David M. Schrader, Ph.D.
Research Professor, Physical Chemistry
(414) 288-3332
E-mail: david.schrader@mu.edu

Professor Schrader obtained his B.S. from Iowa State University and earned his Ph.D. degree in 1961 from the University of Minnesota. His interests in theoretical chemistry led him to a research fellowship at Columbia University and the IBM Watson Laboratory. In 1963, he accepted a position as assistant professor in the chemistry department at the University of Iowa. Professor Schrader joined the faculty at Marquette in 1968. He became Research Professor in 1996.

Research Fields
Quantum theory of atomic and molecular structure, especially systems interacting with positrons or positronium atoms, both bound and scattering states. Storage of large quantities of positronium; stabilization by electromagnetic levitation; controlled energy release by annihilation.

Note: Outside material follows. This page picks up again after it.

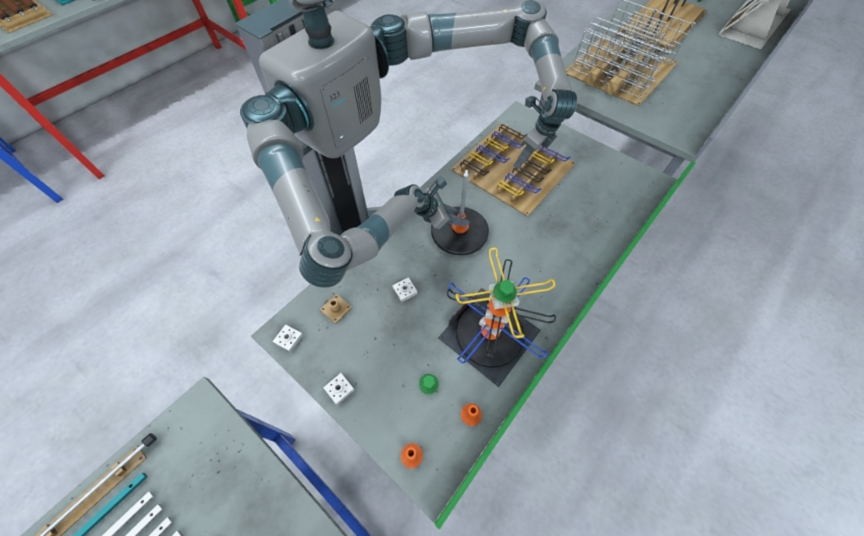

The positron is the antiparticle of the electron. It sometimes called and thought of as "exotic," but it is the most common of the uncommon particles. It is easily, safely, and conveniently obtained for laboratory experiments in the form of a beta-emitter such as sodium-22. It is a unique probe for many chemical systems, and has proven valuable in industry as a tool for characterizing polymers, semiconductors, alloys, surfaces, coatings, and so forth. It has a rich chemistry, both in the gas and liquid phases.

The positron annihilates in ordinary matter with a lifetime of about a nanosecond, which is a long time on most chemical scales (for example, air molecules vibrate a million times in a nanosecond). A positron can form a neutral atom with an electron. This atom, called "positronium," has a mass of about 0.0001 Daltons. It has all the states of the hydrogen atom but they are only half as deeply bound.

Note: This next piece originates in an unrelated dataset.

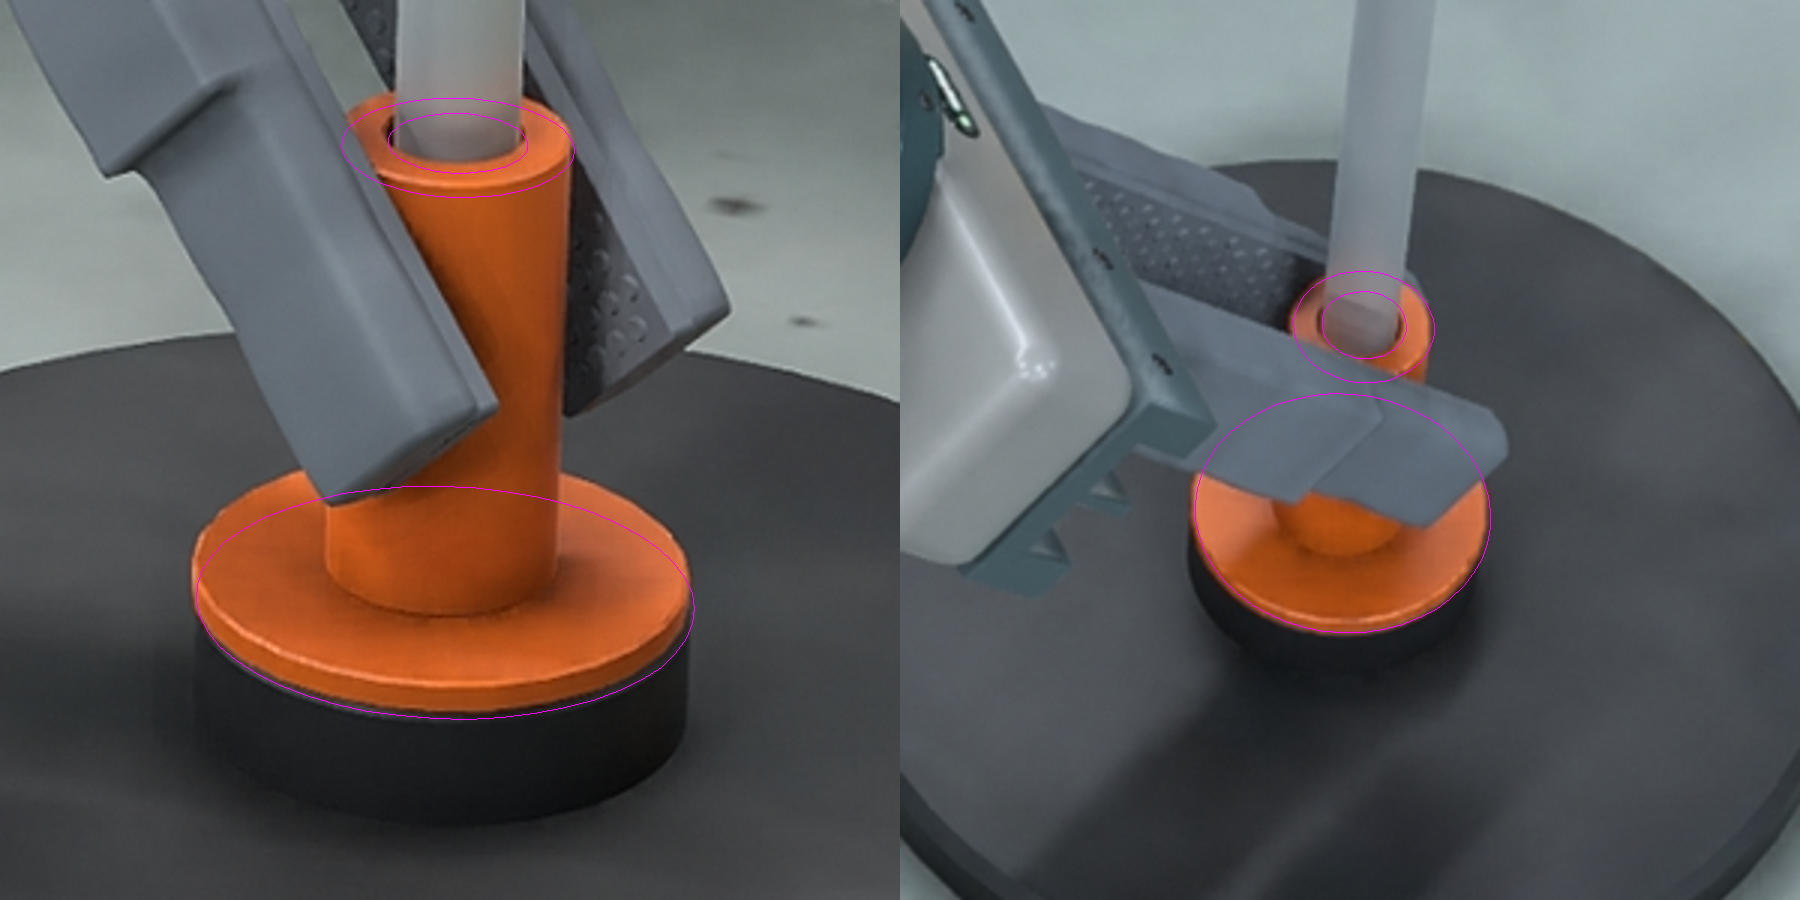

We have been calculating wave functions for compounds of positronium, Ps, for many years. The simplest of these is PsH, positronium, which consists of two electrons, a positron, and a proton. There are many other compounds.

We are investigating a new way to accurately model the electron-positron interaction in quantum mechanics. Our method will enable us to investigate, for the first time, large molecular systems interacting with positrons.

We are involved in a project that seeks to capture and stabilize macroscopic quantities of positronium atoms for controlled release. This form of energy production is the ultimate in efficiency in terms of mass-to-energy conversion. It's uses, which are potentially manifold, include intergalactic navigation.